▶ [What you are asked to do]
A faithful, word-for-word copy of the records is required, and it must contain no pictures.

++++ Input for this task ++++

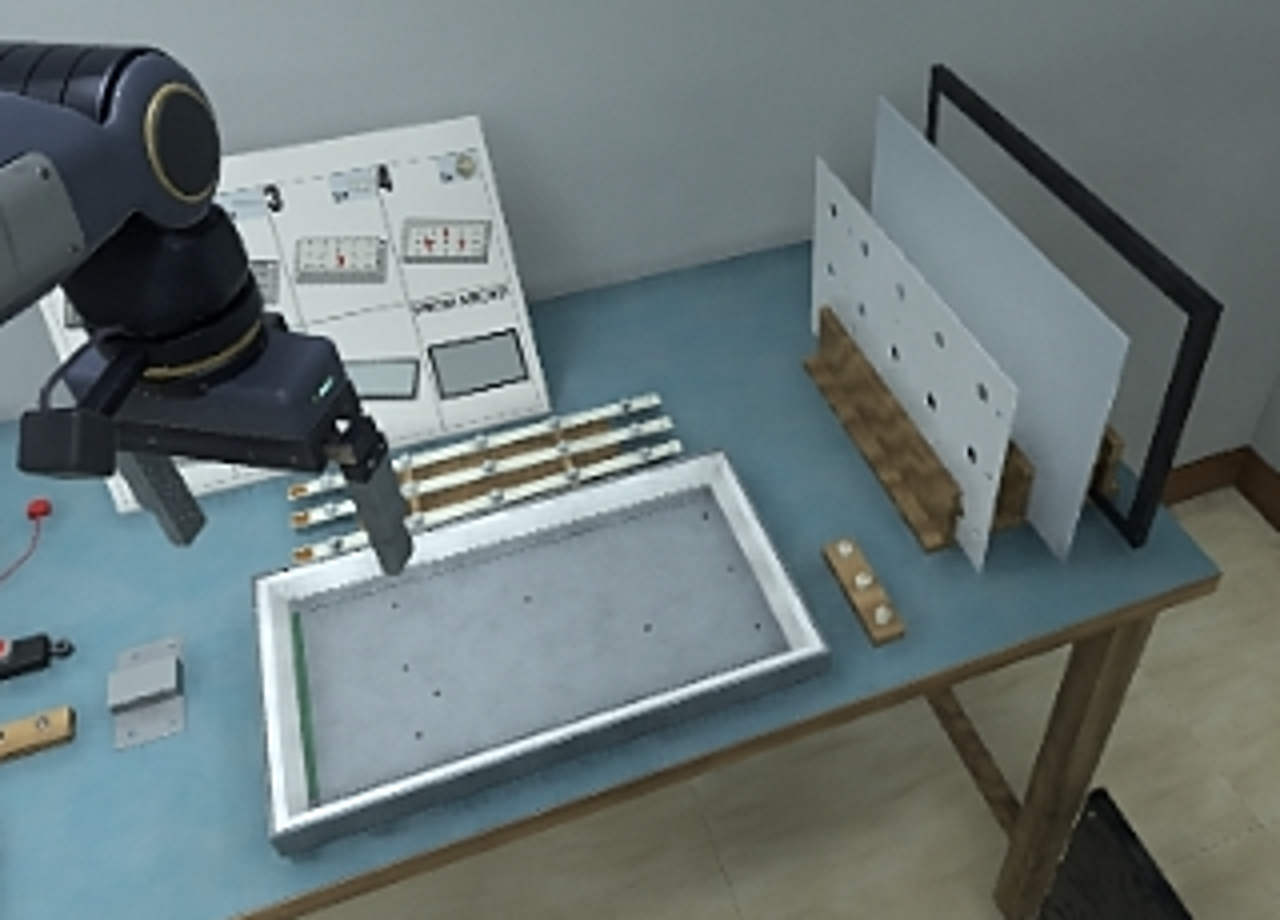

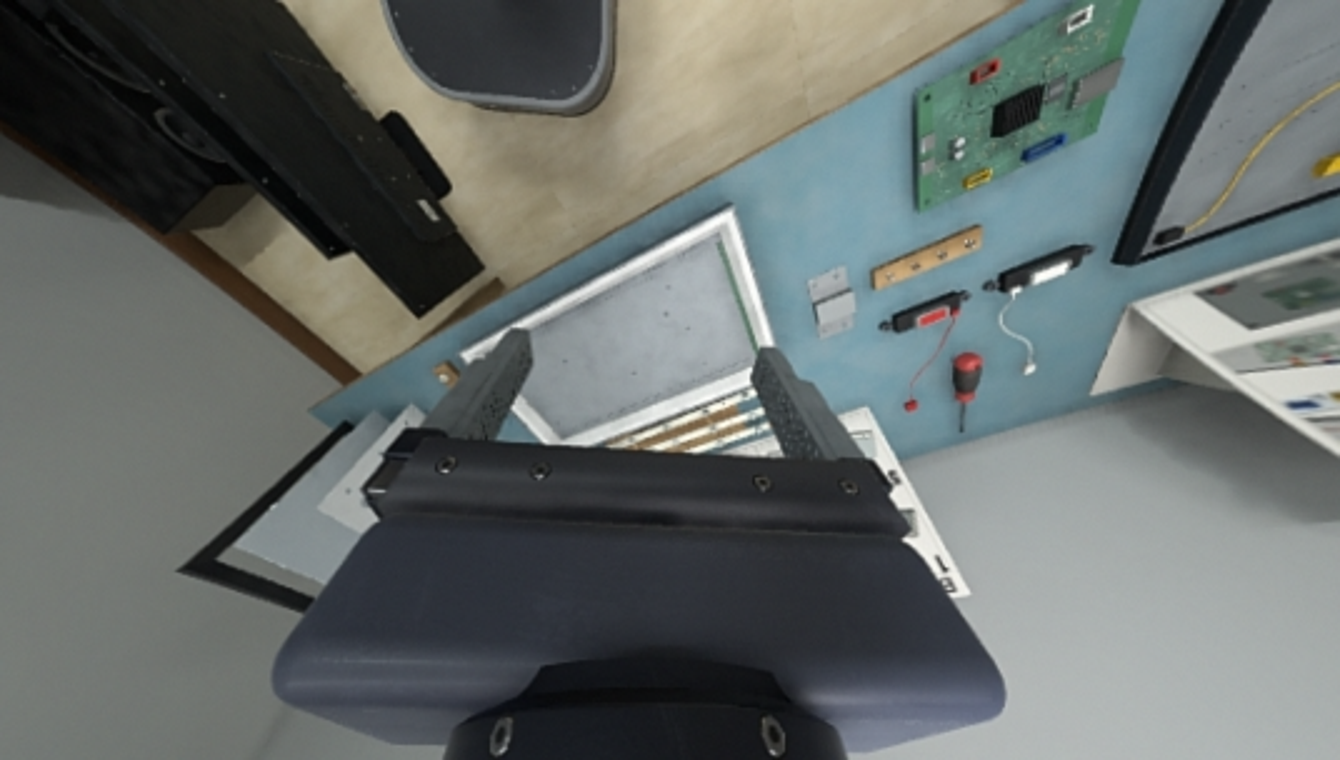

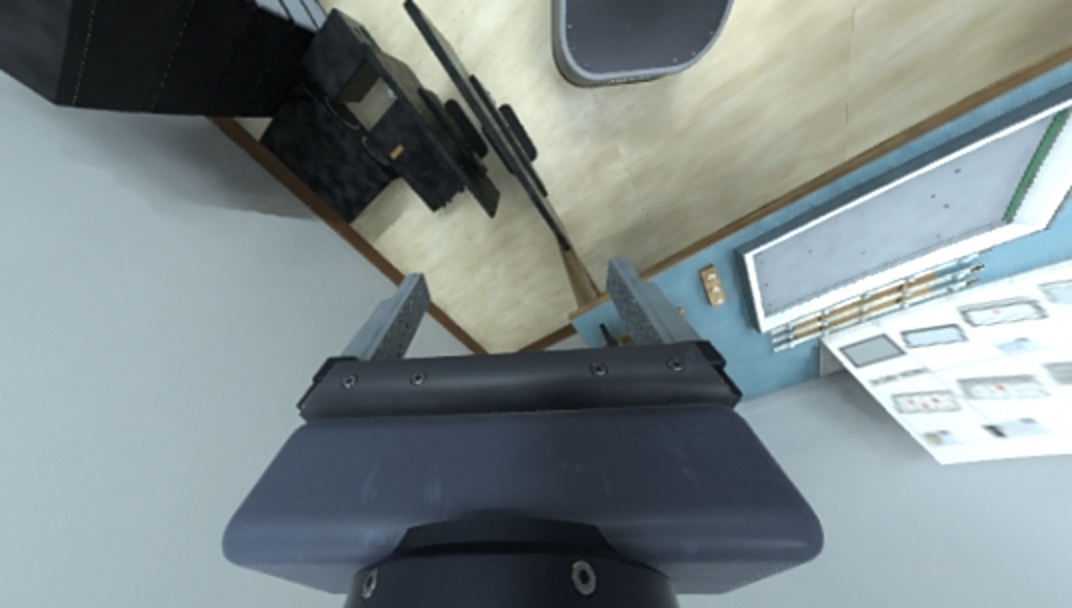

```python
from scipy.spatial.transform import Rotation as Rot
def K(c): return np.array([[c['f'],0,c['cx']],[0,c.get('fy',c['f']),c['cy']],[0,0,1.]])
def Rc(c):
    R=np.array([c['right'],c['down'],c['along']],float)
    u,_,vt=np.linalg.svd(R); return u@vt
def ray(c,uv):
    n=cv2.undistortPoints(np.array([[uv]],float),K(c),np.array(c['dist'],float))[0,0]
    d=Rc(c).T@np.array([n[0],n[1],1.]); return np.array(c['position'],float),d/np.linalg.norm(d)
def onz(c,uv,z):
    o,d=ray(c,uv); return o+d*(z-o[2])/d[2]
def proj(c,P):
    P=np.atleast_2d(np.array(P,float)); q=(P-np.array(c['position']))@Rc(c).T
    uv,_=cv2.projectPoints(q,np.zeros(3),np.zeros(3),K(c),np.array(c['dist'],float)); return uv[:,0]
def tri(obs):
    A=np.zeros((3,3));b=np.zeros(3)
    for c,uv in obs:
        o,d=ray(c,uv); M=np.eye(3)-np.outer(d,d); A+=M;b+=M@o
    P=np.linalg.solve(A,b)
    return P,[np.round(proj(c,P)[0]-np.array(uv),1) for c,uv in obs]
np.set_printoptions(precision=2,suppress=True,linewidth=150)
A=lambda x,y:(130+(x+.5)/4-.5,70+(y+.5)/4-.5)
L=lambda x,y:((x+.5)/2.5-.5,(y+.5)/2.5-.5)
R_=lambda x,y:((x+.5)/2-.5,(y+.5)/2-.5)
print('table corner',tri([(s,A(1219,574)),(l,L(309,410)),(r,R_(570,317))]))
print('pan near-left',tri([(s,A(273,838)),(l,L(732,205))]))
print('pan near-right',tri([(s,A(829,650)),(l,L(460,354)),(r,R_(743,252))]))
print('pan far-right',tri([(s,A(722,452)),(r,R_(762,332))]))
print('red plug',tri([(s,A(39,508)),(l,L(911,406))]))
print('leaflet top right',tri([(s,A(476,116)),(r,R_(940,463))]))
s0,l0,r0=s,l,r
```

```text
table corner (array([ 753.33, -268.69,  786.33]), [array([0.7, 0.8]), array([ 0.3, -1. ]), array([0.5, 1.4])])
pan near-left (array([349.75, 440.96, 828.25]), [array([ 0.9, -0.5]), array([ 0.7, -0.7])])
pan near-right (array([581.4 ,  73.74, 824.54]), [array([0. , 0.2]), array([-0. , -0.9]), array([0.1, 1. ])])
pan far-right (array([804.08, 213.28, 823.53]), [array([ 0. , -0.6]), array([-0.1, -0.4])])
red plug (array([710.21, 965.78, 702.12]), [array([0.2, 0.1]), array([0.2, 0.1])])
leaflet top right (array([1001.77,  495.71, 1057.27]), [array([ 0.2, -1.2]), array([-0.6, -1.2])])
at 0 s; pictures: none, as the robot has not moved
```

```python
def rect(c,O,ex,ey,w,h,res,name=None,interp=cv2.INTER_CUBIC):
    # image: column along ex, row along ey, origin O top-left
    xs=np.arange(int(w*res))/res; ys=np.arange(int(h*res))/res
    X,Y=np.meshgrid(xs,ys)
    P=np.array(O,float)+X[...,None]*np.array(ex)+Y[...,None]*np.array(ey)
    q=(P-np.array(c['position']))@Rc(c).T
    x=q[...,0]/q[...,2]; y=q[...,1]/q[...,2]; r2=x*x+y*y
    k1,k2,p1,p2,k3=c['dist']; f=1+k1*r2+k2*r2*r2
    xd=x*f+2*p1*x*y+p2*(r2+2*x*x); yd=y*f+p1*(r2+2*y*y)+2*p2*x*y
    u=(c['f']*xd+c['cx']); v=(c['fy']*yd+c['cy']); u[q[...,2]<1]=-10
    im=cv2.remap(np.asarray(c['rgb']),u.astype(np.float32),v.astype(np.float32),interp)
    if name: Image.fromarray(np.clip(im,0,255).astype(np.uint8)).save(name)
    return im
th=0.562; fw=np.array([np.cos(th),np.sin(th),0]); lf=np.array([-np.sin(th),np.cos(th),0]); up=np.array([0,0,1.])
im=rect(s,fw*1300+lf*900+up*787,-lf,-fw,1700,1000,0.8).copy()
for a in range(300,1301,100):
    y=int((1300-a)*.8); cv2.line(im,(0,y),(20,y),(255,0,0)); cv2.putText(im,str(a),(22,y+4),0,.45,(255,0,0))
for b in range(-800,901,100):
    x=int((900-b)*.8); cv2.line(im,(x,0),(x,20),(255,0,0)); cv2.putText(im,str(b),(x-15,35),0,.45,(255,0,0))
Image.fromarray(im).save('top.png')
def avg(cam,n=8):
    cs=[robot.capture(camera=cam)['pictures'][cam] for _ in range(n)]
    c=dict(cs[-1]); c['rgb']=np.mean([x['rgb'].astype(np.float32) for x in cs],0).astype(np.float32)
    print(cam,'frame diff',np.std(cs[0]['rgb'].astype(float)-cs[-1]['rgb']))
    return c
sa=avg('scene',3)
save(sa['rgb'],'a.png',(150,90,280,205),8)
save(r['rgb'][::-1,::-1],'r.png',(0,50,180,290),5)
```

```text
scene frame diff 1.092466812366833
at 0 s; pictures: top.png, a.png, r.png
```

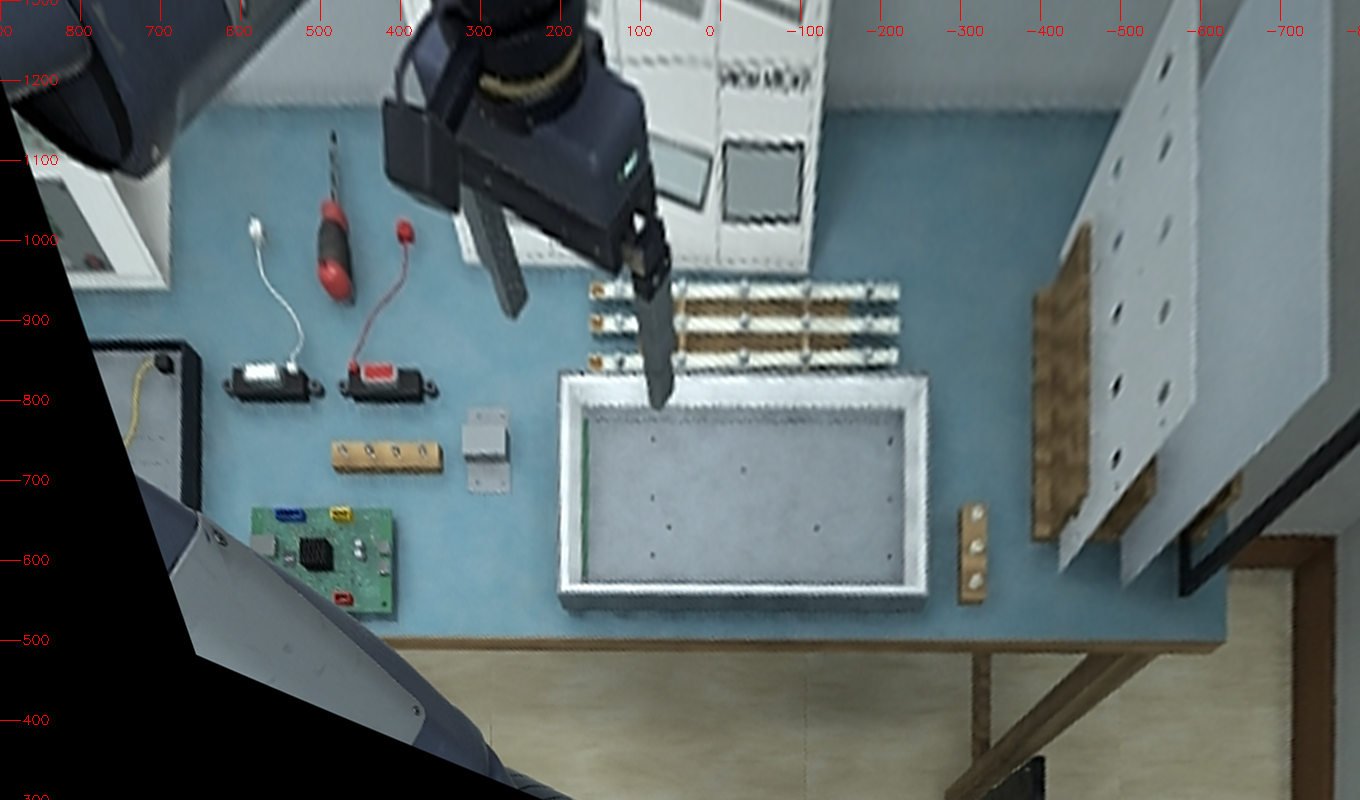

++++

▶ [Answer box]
```python
from scipy.spatial.transform import Rotation as Rot
def K(c): return np.array([[c['f'],0,c['cx']],[0,c.get('fy',c['f']),c['cy']],[0,0,1.]])
def Rc(c):
    R=np.array([c['right'],c['down'],c['along']],float)
    u,_,vt=np.linalg.svd(R); return u@vt
def ray(c,uv):
    n=cv2.undistortPoints(np.array([[uv]],float),K(c),np.array(c['dist'],float))[0,0]
    d=Rc(c).T@np.array([n[0],n[1],1.]); return np.array(c['position'],float),d/np.linalg.norm(d)
def onz(c,uv,z):
    o,d=ray(c,uv); return o+d*(z-o[2])/d[2]
def proj(c,P):
    P=np.atleast_2d(np.array(P,float)); q=(P-np.array(c['position']))@Rc(c).T
    uv,_=cv2.projectPoints(q,np.zeros(3),np.zeros(3),K(c),np.array(c['dist'],float)); return uv[:,0]
def tri(obs):
    A=np.zeros((3,3));b=np.zeros(3)
    for c,uv in obs:
        o,d=ray(c,uv); M=np.eye(3)-np.outer(d,d); A+=M;b+=M@o
    P=np.linalg.solve(A,b)
    return P,[np.round(proj(c,P)[0]-np.array(uv),1) for c,uv in obs]
np.set_printoptions(precision=2,suppress=True,linewidth=150)
A=lambda x,y:(130+(x+.5)/4-.5,70+(y+.5)/4-.5)
L=lambda x,y:((x+.5)/2.5-.5,(y+.5)/2.5-.5)
R_=lambda x,y:((x+.5)/2-.5,(y+.5)/2-.5)
print('table corner',tri([(s,A(1219,574)),(l,L(309,410)),(r,R_(570,317))]))
print('pan near-left',tri([(s,A(273,838)),(l,L(732,205))]))
print('pan near-right',tri([(s,A(829,650)),(l,L(460,354)),(r,R_(743,252))]))
print('pan far-right',tri([(s,A(722,452)),(r,R_(762,332))]))
print('red plug',tri([(s,A(39,508)),(l,L(911,406))]))
print('leaflet top right',tri([(s,A(476,116)),(r,R_(940,463))]))
s0,l0,r0=s,l,r
```

```text
table corner (array([ 753.33, -268.69,  786.33]), [array([0.7, 0.8]), array([ 0.3, -1. ]), array([0.5, 1.4])])
pan near-left (array([349.75, 440.96, 828.25]), [array([ 0.9, -0.5]), array([ 0.7, -0.7])])
pan near-right (array([581.4 ,  73.74, 824.54]), [array([0. , 0.2]), array([-0. , -0.9]), array([0.1, 1. ])])
pan far-right (array([804.08, 213.28, 823.53]), [array([ 0. , -0.6]), array([-0.1, -0.4])])
red plug (array([710.21, 965.78, 702.12]), [array([0.2, 0.1]), array([0.2, 0.1])])
leaflet top right (array([1001.77,  495.71, 1057.27]), [array([ 0.2, -1.2]), array([-0.6, -1.2])])
at 0 s; pictures: none, as the robot has not moved
```

```python
def rect(c,O,ex,ey,w,h,res,name=None,interp=cv2.INTER_CUBIC):
    # image: column along ex, row along ey, origin O top-left
    xs=np.arange(int(w*res))/res; ys=np.arange(int(h*res))/res
    X,Y=np.meshgrid(xs,ys)
    P=np.array(O,float)+X[...,None]*np.array(ex)+Y[...,None]*np.array(ey)
    q=(P-np.array(c['position']))@Rc(c).T
    x=q[...,0]/q[...,2]; y=q[...,1]/q[...,2]; r2=x*x+y*y
    k1,k2,p1,p2,k3=c['dist']; f=1+k1*r2+k2*r2*r2
    xd=x*f+2*p1*x*y+p2*(r2+2*x*x); yd=y*f+p1*(r2+2*y*y)+2*p2*x*y
    u=(c['f']*xd+c['cx']); v=(c['fy']*yd+c['cy']); u[q[...,2]<1]=-10
    im=cv2.remap(np.asarray(c['rgb']),u.astype(np.float32),v.astype(np.float32),interp)
    if name: Image.fromarray(np.clip(im,0,255).astype(np.uint8)).save(name)
    return im
th=0.562; fw=np.array([np.cos(th),np.sin(th),0]); lf=np.array([-np.sin(th),np.cos(th),0]); up=np.array([0,0,1.])
im=rect(s,fw*1300+lf*900+up*787,-lf,-fw,1700,1000,0.8).copy()
for a in range(300,1301,100):
    y=int((1300-a)*.8); cv2.line(im,(0,y),(20,y),(255,0,0)); cv2.putText(im,str(a),(22,y+4),0,.45,(255,0,0))
for b in range(-800,901,100):
    x=int((900-b)*.8); cv2.line(im,(x,0),(x,20),(255,0,0)); cv2.putText(im,str(b),(x-15,35),0,.45,(255,0,0))
Image.fromarray(im).save('top.png')
def avg(cam,n=8):
    cs=[robot.capture(camera=cam)['pictures'][cam] for _ in range(n)]
    c=dict(cs[-1]); c['rgb']=np.mean([x['rgb'].astype(np.float32) for x in cs],0).astype(np.float32)
    print(cam,'frame diff',np.std(cs[0]['rgb'].astype(float)-cs[-1]['rgb']))
    return c
sa=avg('scene',3)
save(sa['rgb'],'a.png',(150,90,280,205),8)
save(r['rgb'][::-1,::-1],'r.png',(0,50,180,290),5)
```

```text
scene frame diff 1.092466812366833
at 0 s; pictures: top.png, a.png, r.png
```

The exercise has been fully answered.